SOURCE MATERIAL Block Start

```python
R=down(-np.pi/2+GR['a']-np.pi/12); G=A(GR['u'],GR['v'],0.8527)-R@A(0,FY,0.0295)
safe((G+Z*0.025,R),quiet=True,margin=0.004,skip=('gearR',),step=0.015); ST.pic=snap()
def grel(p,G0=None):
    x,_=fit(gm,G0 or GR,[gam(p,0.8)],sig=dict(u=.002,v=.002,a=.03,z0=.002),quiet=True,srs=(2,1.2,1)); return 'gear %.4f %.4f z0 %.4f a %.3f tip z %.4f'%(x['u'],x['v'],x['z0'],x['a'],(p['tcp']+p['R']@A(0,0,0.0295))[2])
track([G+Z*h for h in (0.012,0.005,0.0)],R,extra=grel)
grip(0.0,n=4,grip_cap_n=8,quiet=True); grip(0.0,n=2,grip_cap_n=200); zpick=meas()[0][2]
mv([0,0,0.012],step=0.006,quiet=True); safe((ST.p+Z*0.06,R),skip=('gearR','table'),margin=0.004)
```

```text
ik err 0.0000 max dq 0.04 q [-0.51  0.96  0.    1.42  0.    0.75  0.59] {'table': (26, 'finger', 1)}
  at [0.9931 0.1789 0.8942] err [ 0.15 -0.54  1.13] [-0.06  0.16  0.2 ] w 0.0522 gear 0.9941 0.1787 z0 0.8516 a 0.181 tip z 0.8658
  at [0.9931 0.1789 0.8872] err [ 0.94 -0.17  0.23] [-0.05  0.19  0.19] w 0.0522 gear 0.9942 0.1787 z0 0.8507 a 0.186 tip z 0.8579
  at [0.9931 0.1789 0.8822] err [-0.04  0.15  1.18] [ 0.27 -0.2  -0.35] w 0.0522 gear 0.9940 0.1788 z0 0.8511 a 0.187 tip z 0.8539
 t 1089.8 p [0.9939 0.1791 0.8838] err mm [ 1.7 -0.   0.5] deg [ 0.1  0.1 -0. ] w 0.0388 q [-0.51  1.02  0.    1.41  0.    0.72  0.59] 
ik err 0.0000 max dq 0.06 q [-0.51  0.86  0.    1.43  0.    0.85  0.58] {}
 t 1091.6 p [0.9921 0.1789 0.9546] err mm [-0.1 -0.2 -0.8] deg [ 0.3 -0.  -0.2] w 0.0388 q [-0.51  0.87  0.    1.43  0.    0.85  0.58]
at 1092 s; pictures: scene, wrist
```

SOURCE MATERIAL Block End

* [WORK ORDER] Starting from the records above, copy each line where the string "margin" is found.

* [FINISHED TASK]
safe((G+Z*0.025,R),quiet=True,margin=0.004,skip=('gearR',),step=0.015); ST.pic=snap()
mv([0,0,0.012],step=0.006,quiet=True); safe((ST.p+Z*0.06,R),skip=('gearR','table'),margin=0.004)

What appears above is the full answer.